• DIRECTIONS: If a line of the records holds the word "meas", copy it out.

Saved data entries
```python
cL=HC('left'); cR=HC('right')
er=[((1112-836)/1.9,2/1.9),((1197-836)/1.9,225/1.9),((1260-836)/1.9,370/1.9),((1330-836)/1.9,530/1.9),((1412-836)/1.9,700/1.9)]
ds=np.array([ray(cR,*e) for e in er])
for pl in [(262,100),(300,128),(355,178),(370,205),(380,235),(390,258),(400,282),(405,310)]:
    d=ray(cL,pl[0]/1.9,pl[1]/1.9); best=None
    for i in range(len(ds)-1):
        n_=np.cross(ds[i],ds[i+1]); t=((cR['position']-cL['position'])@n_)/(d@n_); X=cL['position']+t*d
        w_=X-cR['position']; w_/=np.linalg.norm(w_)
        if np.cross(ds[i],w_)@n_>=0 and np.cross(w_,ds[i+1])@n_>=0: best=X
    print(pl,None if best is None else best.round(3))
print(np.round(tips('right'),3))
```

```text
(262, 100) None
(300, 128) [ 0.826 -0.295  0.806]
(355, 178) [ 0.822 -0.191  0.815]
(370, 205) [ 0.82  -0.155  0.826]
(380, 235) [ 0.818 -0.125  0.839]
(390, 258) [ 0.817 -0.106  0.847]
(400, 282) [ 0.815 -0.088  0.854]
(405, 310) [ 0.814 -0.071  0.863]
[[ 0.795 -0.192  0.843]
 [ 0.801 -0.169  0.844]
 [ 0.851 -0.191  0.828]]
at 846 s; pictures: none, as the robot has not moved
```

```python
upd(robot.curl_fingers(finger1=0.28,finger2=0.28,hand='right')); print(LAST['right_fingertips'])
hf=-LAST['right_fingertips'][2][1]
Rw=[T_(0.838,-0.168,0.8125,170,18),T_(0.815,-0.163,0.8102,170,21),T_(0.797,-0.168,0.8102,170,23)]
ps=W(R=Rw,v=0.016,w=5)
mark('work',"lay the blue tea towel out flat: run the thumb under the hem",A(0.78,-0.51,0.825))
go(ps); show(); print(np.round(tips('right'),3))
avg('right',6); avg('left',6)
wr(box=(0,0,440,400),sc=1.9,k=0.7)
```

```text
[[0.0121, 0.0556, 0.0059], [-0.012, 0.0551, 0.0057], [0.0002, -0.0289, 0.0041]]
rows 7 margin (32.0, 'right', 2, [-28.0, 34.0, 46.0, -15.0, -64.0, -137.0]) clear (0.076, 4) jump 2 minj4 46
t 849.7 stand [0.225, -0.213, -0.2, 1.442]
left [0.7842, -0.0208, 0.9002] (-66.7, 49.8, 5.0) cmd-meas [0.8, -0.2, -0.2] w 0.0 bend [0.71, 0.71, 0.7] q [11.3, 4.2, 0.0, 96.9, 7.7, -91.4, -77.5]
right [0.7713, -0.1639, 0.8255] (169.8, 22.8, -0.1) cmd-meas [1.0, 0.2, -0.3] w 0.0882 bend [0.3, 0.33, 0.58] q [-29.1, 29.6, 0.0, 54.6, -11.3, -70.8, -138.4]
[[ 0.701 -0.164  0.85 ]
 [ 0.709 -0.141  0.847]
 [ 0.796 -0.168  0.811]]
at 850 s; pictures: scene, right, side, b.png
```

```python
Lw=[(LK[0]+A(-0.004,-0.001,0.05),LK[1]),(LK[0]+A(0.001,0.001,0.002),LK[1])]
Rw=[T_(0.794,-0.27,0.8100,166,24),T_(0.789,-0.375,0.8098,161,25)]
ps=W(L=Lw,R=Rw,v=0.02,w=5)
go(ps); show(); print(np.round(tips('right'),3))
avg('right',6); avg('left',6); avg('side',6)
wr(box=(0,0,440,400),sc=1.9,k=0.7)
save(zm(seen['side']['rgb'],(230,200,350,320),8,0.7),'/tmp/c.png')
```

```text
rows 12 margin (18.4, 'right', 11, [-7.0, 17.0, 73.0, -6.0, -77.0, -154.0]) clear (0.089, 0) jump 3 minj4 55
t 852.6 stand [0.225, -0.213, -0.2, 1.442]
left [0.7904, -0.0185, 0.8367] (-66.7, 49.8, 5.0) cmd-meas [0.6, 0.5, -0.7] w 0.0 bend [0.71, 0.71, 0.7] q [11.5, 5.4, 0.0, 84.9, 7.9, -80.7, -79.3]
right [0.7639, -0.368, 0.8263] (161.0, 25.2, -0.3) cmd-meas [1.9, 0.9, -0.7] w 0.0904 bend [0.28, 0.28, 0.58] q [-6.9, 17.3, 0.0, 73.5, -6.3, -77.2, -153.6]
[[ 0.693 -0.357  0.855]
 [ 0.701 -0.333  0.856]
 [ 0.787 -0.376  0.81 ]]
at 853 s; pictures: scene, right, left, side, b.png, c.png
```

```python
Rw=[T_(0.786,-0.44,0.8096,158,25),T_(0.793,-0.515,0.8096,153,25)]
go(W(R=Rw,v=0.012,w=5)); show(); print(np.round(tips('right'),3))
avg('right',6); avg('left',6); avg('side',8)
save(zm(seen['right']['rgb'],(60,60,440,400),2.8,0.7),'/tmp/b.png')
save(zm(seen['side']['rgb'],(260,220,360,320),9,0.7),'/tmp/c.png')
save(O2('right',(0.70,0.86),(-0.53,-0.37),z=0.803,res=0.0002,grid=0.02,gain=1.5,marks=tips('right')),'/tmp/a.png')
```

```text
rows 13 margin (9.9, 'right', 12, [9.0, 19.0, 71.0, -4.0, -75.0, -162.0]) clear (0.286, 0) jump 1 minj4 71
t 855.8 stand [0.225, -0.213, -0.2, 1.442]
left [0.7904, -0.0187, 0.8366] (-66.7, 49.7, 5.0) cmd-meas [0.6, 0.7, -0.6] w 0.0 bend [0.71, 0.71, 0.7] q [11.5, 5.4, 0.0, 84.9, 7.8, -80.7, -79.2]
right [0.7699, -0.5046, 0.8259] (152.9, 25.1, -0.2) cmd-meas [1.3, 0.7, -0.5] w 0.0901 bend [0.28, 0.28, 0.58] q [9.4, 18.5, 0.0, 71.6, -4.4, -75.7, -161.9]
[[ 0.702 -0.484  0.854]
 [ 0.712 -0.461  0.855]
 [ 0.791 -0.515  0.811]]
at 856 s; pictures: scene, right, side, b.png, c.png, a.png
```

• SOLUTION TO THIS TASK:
left [0.7842, -0.0208, 0.9002] (-66.7, 49.8, 5.0) cmd-meas [0.8, -0.2, -0.2] w 0.0 bend [0.71, 0.71, 0.7] q [11.3, 4.2, 0.0, 96.9, 7.7, -91.4, -77.5]
right [0.7713, -0.1639, 0.8255] (169.8, 22.8, -0.1) cmd-meas [1.0, 0.2, -0.3] w 0.0882 bend [0.3, 0.33, 0.58] q [-29.1, 29.6, 0.0, 54.6, -11.3, -70.8, -138.4]
left [0.7904, -0.0185, 0.8367] (-66.7, 49.8, 5.0) cmd-meas [0.6, 0.5, -0.7] w 0.0 bend [0.71, 0.71, 0.7] q [11.5, 5.4, 0.0, 84.9, 7.9, -80.7, -79.3]
right [0.7639, -0.368, 0.8263] (161.0, 25.2, -0.3) cmd-meas [1.9, 0.9, -0.7] w 0.0904 bend [0.28, 0.28, 0.58] q [-6.9, 17.3, 0.0, 73.5, -6.3, -77.2, -153.6]
left [0.7904, -0.0187, 0.8366] (-66.7, 49.7, 5.0) cmd-meas [0.6, 0.7, -0.6] w 0.0 bend [0.71, 0.71, 0.7] q [11.5, 5.4, 0.0, 84.9, 7.8, -80.7, -79.2]
right [0.7699, -0.5046, 0.8259] (152.9, 25.1, -0.2) cmd-meas [1.3, 0.7, -0.5] w 0.0901 bend [0.28, 0.28, 0.58] q [9.4, 18.5, 0.0, 71.6, -4.4, -75.7, -161.9]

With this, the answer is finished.